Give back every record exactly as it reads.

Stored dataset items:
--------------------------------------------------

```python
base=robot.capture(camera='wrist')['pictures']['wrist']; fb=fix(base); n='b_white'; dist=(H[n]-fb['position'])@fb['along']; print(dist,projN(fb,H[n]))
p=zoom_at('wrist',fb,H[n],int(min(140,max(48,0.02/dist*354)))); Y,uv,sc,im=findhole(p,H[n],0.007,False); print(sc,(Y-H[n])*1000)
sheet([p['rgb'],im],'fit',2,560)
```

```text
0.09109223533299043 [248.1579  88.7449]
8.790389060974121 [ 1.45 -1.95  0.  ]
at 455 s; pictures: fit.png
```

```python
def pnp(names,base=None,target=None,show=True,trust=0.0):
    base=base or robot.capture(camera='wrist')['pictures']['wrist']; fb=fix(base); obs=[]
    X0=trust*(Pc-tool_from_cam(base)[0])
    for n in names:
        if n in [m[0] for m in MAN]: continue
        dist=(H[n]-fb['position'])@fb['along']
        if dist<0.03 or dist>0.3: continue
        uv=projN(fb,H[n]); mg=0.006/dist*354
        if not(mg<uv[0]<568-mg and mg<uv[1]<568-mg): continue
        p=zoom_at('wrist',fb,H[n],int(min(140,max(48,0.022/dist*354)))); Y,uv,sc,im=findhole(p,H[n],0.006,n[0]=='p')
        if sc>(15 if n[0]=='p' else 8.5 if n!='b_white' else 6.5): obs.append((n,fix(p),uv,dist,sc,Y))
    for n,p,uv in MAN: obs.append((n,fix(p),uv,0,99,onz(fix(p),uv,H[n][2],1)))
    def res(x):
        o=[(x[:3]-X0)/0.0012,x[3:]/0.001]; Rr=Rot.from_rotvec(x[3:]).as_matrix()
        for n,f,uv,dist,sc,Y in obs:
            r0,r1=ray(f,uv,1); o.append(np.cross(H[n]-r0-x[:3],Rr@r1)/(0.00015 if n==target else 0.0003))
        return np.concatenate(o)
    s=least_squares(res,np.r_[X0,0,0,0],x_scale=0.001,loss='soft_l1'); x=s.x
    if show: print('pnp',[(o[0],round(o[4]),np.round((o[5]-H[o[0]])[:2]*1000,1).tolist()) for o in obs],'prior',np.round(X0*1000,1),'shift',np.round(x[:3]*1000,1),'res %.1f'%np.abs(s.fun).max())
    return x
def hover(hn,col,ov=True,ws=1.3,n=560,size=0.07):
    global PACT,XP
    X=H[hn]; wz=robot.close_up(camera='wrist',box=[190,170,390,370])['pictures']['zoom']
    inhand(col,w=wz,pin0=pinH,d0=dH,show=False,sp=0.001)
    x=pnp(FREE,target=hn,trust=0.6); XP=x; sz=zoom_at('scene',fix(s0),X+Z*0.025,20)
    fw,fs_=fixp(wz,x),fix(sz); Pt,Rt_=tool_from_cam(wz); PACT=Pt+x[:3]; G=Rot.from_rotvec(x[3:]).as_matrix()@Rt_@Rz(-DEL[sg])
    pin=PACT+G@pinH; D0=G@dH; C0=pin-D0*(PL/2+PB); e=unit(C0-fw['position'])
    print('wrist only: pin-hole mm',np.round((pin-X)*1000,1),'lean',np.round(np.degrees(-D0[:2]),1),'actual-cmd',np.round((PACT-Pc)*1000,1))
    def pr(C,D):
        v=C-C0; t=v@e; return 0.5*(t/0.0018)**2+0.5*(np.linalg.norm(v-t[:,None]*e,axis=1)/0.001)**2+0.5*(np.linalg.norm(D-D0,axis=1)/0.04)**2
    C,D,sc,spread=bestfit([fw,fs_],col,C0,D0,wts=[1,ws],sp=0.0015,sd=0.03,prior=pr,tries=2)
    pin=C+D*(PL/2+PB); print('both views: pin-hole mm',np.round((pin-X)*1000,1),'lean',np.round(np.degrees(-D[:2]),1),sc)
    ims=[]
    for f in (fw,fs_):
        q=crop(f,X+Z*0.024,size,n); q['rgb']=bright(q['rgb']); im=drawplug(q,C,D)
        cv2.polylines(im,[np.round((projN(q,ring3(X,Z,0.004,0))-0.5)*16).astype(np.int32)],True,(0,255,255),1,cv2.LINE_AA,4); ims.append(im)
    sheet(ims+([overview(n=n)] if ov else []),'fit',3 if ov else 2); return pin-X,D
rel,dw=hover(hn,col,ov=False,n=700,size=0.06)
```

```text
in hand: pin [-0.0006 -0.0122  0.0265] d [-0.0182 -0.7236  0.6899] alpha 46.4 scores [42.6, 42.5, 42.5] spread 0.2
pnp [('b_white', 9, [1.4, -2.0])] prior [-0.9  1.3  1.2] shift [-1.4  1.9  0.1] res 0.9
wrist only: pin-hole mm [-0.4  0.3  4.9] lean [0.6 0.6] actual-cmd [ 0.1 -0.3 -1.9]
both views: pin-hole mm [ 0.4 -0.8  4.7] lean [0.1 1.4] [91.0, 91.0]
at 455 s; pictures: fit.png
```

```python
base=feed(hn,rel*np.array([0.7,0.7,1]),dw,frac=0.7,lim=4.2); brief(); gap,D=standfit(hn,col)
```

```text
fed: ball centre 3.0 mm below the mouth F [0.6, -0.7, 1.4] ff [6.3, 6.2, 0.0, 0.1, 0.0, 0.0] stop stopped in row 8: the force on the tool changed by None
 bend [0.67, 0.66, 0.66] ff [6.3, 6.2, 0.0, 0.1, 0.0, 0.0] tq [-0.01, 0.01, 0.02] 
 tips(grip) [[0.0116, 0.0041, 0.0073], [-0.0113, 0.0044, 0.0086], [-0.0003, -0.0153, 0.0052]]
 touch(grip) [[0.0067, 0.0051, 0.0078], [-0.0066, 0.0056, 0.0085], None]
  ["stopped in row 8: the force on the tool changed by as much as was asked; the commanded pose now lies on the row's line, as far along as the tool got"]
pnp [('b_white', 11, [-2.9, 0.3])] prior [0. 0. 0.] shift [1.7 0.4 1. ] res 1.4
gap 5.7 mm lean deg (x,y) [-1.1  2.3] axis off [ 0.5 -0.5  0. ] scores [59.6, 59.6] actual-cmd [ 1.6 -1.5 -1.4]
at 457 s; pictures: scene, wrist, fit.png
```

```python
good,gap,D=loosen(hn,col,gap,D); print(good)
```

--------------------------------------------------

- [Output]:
```python
base=robot.capture(camera='wrist')['pictures']['wrist']; fb=fix(base); n='b_white'; dist=(H[n]-fb['position'])@fb['along']; print(dist,projN(fb,H[n]))
p=zoom_at('wrist',fb,H[n],int(min(140,max(48,0.02/dist*354)))); Y,uv,sc,im=findhole(p,H[n],0.007,False); print(sc,(Y-H[n])*1000)
sheet([p['rgb'],im],'fit',2,560)
```

```text
0.09109223533299043 [248.1579  88.7449]
8.790389060974121 [ 1.45 -1.95  0.  ]
at 455 s; pictures: fit.png
```

```python
def pnp(names,base=None,target=None,show=True,trust=0.0):
    base=base or robot.capture(camera='wrist')['pictures']['wrist']; fb=fix(base); obs=[]
    X0=trust*(Pc-tool_from_cam(base)[0])
    for n in names:
        if n in [m[0] for m in MAN]: continue
        dist=(H[n]-fb['position'])@fb['along']
        if dist<0.03 or dist>0.3: continue
        uv=projN(fb,H[n]); mg=0.006/dist*354
        if not(mg<uv[0]<568-mg and mg<uv[1]<568-mg): continue
        p=zoom_at('wrist',fb,H[n],int(min(140,max(48,0.022/dist*354)))); Y,uv,sc,im=findhole(p,H[n],0.006,n[0]=='p')
        if sc>(15 if n[0]=='p' else 8.5 if n!='b_white' else 6.5): obs.append((n,fix(p),uv,dist,sc,Y))
    for n,p,uv in MAN: obs.append((n,fix(p),uv,0,99,onz(fix(p),uv,H[n][2],1)))
    def res(x):
        o=[(x[:3]-X0)/0.0012,x[3:]/0.001]; Rr=Rot.from_rotvec(x[3:]).as_matrix()
        for n,f,uv,dist,sc,Y in obs:
            r0,r1=ray(f,uv,1); o.append(np.cross(H[n]-r0-x[:3],Rr@r1)/(0.00015 if n==target else 0.0003))
        return np.concatenate(o)
    s=least_squares(res,np.r_[X0,0,0,0],x_scale=0.001,loss='soft_l1'); x=s.x
    if show: print('pnp',[(o[0],round(o[4]),np.round((o[5]-H[o[0]])[:2]*1000,1).tolist()) for o in obs],'prior',np.round(X0*1000,1),'shift',np.round(x[:3]*1000,1),'res %.1f'%np.abs(s.fun).max())
    return x
def hover(hn,col,ov=True,ws=1.3,n=560,size=0.07):
    global PACT,XP
    X=H[hn]; wz=robot.close_up(camera='wrist',box=[190,170,390,370])['pictures']['zoom']
    inhand(col,w=wz,pin0=pinH,d0=dH,show=False,sp=0.001)
    x=pnp(FREE,target=hn,trust=0.6); XP=x; sz=zoom_at('scene',fix(s0),X+Z*0.025,20)
    fw,fs_=fixp(wz,x),fix(sz); Pt,Rt_=tool_from_cam(wz); PACT=Pt+x[:3]; G=Rot.from_rotvec(x[3:]).as_matrix()@Rt_@Rz(-DEL[sg])
    pin=PACT+G@pinH; D0=G@dH; C0=pin-D0*(PL/2+PB); e=unit(C0-fw['position'])
    print('wrist only: pin-hole mm',np.round((pin-X)*1000,1),'lean',np.round(np.degrees(-D0[:2]),1),'actual-cmd',np.round((PACT-Pc)*1000,1))
    def pr(C,D):
        v=C-C0; t=v@e; return 0.5*(t/0.0018)**2+0.5*(np.linalg.norm(v-t[:,None]*e,axis=1)/0.001)**2+0.5*(np.linalg.norm(D-D0,axis=1)/0.04)**2
    C,D,sc,spread=bestfit([fw,fs_],col,C0,D0,wts=[1,ws],sp=0.0015,sd=0.03,prior=pr,tries=2)
    pin=C+D*(PL/2+PB); print('both views: pin-hole mm',np.round((pin-X)*1000,1),'lean',np.round(np.degrees(-D[:2]),1),sc)
    ims=[]
    for f in (fw,fs_):
        q=crop(f,X+Z*0.024,size,n); q['rgb']=bright(q['rgb']); im=drawplug(q,C,D)
        cv2.polylines(im,[np.round((projN(q,ring3(X,Z,0.004,0))-0.5)*16).astype(np.int32)],True,(0,255,255),1,cv2.LINE_AA,4); ims.append(im)
    sheet(ims+([overview(n=n)] if ov else []),'fit',3 if ov else 2); return pin-X,D
rel,dw=hover(hn,col,ov=False,n=700,size=0.06)
```

```text
in hand: pin [-0.0006 -0.0122  0.0265] d [-0.0182 -0.7236  0.6899] alpha 46.4 scores [42.6, 42.5, 42.5] spread 0.2
pnp [('b_white', 9, [1.4, -2.0])] prior [-0.9  1.3  1.2] shift [-1.4  1.9  0.1] res 0.9
wrist only: pin-hole mm [-0.4  0.3  4.9] lean [0.6 0.6] actual-cmd [ 0.1 -0.3 -1.9]
both views: pin-hole mm [ 0.4 -0.8  4.7] lean [0.1 1.4] [91.0, 91.0]
at 455 s; pictures: fit.png
```

```python
base=feed(hn,rel*np.array([0.7,0.7,1]),dw,frac=0.7,lim=4.2); brief(); gap,D=standfit(hn,col)
```

```text
fed: ball centre 3.0 mm below the mouth F [0.6, -0.7, 1.4] ff [6.3, 6.2, 0.0, 0.1, 0.0, 0.0] stop stopped in row 8: the force on the tool changed by None
 bend [0.67, 0.66, 0.66] ff [6.3, 6.2, 0.0, 0.1, 0.0, 0.0] tq [-0.01, 0.01, 0.02] 
 tips(grip) [[0.0116, 0.0041, 0.0073], [-0.0113, 0.0044, 0.0086], [-0.0003, -0.0153, 0.0052]]
 touch(grip) [[0.0067, 0.0051, 0.0078], [-0.0066, 0.0056, 0.0085], None]
  ["stopped in row 8: the force on the tool changed by as much as was asked; the commanded pose now lies on the row's line, as far along as the tool got"]
pnp [('b_white', 11, [-2.9, 0.3])] prior [0. 0. 0.] shift [1.7 0.4 1. ] res 1.4
gap 5.7 mm lean deg (x,y) [-1.1  2.3] axis off [ 0.5 -0.5  0. ] scores [59.6, 59.6] actual-cmd [ 1.6 -1.5 -1.4]
at 457 s; pictures: scene, wrist, fit.png
```

```python
good,gap,D=loosen(hn,col,gap,D); print(good)
```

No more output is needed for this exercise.